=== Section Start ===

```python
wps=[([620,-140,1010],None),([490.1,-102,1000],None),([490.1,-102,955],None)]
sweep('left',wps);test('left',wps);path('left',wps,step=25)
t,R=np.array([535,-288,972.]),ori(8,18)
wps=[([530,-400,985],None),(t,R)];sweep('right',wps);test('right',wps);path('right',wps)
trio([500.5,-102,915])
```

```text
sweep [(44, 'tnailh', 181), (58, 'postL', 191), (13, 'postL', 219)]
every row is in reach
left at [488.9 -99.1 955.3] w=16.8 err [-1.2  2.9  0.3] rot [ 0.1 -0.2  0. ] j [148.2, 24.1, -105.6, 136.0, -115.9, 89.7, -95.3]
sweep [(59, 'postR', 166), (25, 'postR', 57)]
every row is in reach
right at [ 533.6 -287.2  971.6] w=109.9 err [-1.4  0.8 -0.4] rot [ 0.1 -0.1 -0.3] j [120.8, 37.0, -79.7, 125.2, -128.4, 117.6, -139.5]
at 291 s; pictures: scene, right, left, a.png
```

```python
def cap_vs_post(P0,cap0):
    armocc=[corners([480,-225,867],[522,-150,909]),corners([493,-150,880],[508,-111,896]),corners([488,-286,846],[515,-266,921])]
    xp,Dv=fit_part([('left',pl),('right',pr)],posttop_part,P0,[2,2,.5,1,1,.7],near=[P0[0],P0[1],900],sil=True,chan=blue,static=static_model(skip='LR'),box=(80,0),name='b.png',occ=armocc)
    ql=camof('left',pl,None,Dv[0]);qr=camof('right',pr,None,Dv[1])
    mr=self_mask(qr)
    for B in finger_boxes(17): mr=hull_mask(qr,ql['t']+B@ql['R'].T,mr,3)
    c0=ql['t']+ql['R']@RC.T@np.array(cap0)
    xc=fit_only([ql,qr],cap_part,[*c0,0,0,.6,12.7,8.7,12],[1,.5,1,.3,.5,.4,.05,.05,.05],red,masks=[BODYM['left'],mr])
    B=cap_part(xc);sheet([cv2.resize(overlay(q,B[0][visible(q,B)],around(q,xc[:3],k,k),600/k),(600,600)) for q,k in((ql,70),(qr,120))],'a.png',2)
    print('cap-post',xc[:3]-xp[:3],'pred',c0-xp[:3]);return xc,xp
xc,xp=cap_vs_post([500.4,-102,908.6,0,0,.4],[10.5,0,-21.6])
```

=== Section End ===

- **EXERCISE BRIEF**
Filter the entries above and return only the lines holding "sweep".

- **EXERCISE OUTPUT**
sweep('left',wps);test('left',wps);path('left',wps,step=25)
wps=[([530,-400,985],None),(t,R)];sweep('right',wps);test('right',wps);path('right',wps)
sweep [(44, 'tnailh', 181), (58, 'postL', 191), (13, 'postL', 219)]
sweep [(59, 'postR', 166), (25, 'postR', 57)]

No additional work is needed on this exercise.